LARAMIE — The state Legislature’s Management Council decided an evaluation of the University of Wyoming’s College of Agriculture will be the top priority for the Joint Agriculture, State & Public Lands & Water Resources Committee during the 2019 interim.

LARAMIE — The state Legislature’s Management Council decided an evaluation of the University of Wyoming’s College of Agriculture will be the top priority for the Joint Agriculture, State & Public Lands & Water Resources Committee during the 2019 interim.

In a letter to Management Council, the agriculture committee’s co-chairmen said the scrutiny on the College of Agriculture would “help ensure the college is offering programs that are Wyoming-centered including rangeland management, ecology, high-altitude cattle management and ranch manager programs.”

Sen. Brian Boner, R-Douglas, told council members that the goal of the committee’s work will make sure the College of Agriculture is “really focusing on the land grant mission.”

He said he wants the college to be “a really good training pipeline for our federal agencies in particular.”

That suggestion was shared by Rep. Albert Sommers, R-Pinedale, who said the College of Agriculture should funnel more graduates into federal agencies when he proposed, during his work on the Joint Appropriations Committee, to have new funding for the college to be spent on rangeland management programming.
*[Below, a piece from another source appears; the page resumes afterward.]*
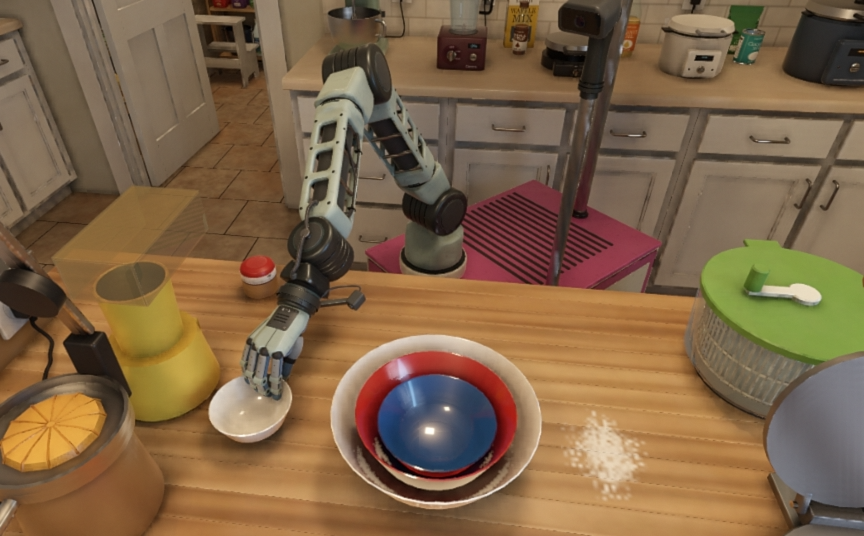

The Joint Appropriations Committee had originally agreed to a much more prescriptive mandate on what rangeland management programming UW should offer, despite Legislative Service Office staff noting such a mandate might “not be appropriate” because Wyoming statutes endow the Board of Trustees with the authority to establish programming.

Prior to the 2019 session, former Gov. Matt Mead, in his proposed supplemental budget, and UW administrators had asked for $5 million in additional programming funds to improve the College of Agriculture.

At a town hall meeting earlier this month, UW President Laurie Nichols said the goal of that new funding would have been to “begin to elevate the College of Agriculture to the level of excellence that we have with the College of Engineering.”

However, the Legislature only appropriated $500,000 for an “excellence in agricultural education and research endowment.”

Under the supplemental budget bill, UW is required to submit a report to the agriculture committee “on the efforts and outcomes on each of the permissible uses of endowment funds as well as development of priority degrees” regarding ranch and range management programs.

UW is currently undergoing a search for a new dean for the college. Bret Hess had served as interim dean until the trustees replaced him with Mark Stayton, emeritus associate professor in the Department of Molecular Biology, after a February executive session.

Stayton told the Legislature’s Management Council last week that a new permanent dean “can be announced in the next month or so.”

He said UW leaders are “very pleased to support this priority, and we’re happy to cooperate and engage on every level that’s involved in the process.”